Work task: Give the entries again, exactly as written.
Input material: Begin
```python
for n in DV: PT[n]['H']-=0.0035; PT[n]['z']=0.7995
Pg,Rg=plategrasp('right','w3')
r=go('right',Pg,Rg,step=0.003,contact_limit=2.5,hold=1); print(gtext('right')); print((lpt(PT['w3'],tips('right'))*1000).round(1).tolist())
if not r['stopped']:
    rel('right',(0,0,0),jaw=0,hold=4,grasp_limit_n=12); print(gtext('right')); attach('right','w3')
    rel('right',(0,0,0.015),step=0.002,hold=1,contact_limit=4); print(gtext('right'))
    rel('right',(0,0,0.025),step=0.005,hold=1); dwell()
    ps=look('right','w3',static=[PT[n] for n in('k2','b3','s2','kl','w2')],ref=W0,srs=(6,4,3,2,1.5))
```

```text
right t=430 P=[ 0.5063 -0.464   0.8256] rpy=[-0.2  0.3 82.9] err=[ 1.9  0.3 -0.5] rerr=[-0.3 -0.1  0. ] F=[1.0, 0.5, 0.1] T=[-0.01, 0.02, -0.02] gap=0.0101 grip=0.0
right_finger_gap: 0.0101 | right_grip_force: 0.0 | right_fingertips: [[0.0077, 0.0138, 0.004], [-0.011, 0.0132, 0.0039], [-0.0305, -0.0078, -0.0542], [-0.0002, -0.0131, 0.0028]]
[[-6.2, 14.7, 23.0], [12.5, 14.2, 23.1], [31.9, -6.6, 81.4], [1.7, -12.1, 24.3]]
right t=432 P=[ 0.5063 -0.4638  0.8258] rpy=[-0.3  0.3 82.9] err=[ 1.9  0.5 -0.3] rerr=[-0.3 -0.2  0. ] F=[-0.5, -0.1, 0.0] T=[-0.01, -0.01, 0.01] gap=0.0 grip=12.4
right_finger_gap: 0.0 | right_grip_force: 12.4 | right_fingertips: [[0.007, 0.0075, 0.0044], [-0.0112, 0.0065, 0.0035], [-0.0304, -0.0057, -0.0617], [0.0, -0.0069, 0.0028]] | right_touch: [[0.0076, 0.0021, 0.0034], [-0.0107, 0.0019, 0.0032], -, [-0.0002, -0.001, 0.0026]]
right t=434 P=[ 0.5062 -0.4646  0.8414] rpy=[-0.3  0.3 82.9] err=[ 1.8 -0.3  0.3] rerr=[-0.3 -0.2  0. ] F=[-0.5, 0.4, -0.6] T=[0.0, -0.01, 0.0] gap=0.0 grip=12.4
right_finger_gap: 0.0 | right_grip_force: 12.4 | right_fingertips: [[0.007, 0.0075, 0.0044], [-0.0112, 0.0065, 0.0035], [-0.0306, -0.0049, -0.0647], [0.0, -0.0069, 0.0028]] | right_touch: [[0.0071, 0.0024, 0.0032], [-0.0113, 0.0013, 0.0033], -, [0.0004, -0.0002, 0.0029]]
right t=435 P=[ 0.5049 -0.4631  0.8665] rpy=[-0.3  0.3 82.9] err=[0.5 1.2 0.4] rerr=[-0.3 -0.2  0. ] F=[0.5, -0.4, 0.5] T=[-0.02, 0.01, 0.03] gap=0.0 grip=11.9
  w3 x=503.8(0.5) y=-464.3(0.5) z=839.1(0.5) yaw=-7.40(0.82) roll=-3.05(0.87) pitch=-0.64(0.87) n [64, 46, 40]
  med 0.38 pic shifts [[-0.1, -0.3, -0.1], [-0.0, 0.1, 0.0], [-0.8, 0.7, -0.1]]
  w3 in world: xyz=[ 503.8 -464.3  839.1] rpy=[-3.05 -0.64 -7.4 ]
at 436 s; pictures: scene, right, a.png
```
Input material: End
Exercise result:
```python
for n in DV: PT[n]['H']-=0.0035; PT[n]['z']=0.7995
Pg,Rg=plategrasp('right','w3')
r=go('right',Pg,Rg,step=0.003,contact_limit=2.5,hold=1); print(gtext('right')); print((lpt(PT['w3'],tips('right'))*1000).round(1).tolist())
if not r['stopped']:
    rel('right',(0,0,0),jaw=0,hold=4,grasp_limit_n=12); print(gtext('right')); attach('right','w3')
    rel('right',(0,0,0.015),step=0.002,hold=1,contact_limit=4); print(gtext('right'))
    rel('right',(0,0,0.025),step=0.005,hold=1); dwell()
    ps=look('right','w3',static=[PT[n] for n in('k2','b3','s2','kl','w2')],ref=W0,srs=(6,4,3,2,1.5))
```

```text
right t=430 P=[ 0.5063 -0.464   0.8256] rpy=[-0.2  0.3 82.9] err=[ 1.9  0.3 -0.5] rerr=[-0.3 -0.1  0. ] F=[1.0, 0.5, 0.1] T=[-0.01, 0.02, -0.02] gap=0.0101 grip=0.0
right_finger_gap: 0.0101 | right_grip_force: 0.0 | right_fingertips: [[0.0077, 0.0138, 0.004], [-0.011, 0.0132, 0.0039], [-0.0305, -0.0078, -0.0542], [-0.0002, -0.0131, 0.0028]]
[[-6.2, 14.7, 23.0], [12.5, 14.2, 23.1], [31.9, -6.6, 81.4], [1.7, -12.1, 24.3]]
right t=432 P=[ 0.5063 -0.4638  0.8258] rpy=[-0.3  0.3 82.9] err=[ 1.9  0.5 -0.3] rerr=[-0.3 -0.2  0. ] F=[-0.5, -0.1, 0.0] T=[-0.01, -0.01, 0.01] gap=0.0 grip=12.4
right_finger_gap: 0.0 | right_grip_force: 12.4 | right_fingertips: [[0.007, 0.0075, 0.0044], [-0.0112, 0.0065, 0.0035], [-0.0304, -0.0057, -0.0617], [0.0, -0.0069, 0.0028]] | right_touch: [[0.0076, 0.0021, 0.0034], [-0.0107, 0.0019, 0.0032], -, [-0.0002, -0.001, 0.0026]]
right t=434 P=[ 0.5062 -0.4646  0.8414] rpy=[-0.3  0.3 82.9] err=[ 1.8 -0.3  0.3] rerr=[-0.3 -0.2  0. ] F=[-0.5, 0.4, -0.6] T=[0.0, -0.01, 0.0] gap=0.0 grip=12.4
right_finger_gap: 0.0 | right_grip_force: 12.4 | right_fingertips: [[0.007, 0.0075, 0.0044], [-0.0112, 0.0065, 0.0035], [-0.0306, -0.0049, -0.0647], [0.0, -0.0069, 0.0028]] | right_touch: [[0.0071, 0.0024, 0.0032], [-0.0113, 0.0013, 0.0033], -, [0.0004, -0.0002, 0.0029]]
right t=435 P=[ 0.5049 -0.4631  0.8665] rpy=[-0.3  0.3 82.9] err=[0.5 1.2 0.4] rerr=[-0.3 -0.2  0. ] F=[0.5, -0.4, 0.5] T=[-0.02, 0.01, 0.03] gap=0.0 grip=11.9
  w3 x=503.8(0.5) y=-464.3(0.5) z=839.1(0.5) yaw=-7.40(0.82) roll=-3.05(0.87) pitch=-0.64(0.87) n [64, 46, 40]
  med 0.38 pic shifts [[-0.1, -0.3, -0.1], [-0.0, 0.1, 0.0], [-0.8, 0.7, -0.1]]
  w3 in world: xyz=[ 503.8 -464.3  839.1] rpy=[-3.05 -0.64 -7.4 ]
at 436 s; pictures: scene, right, a.png
```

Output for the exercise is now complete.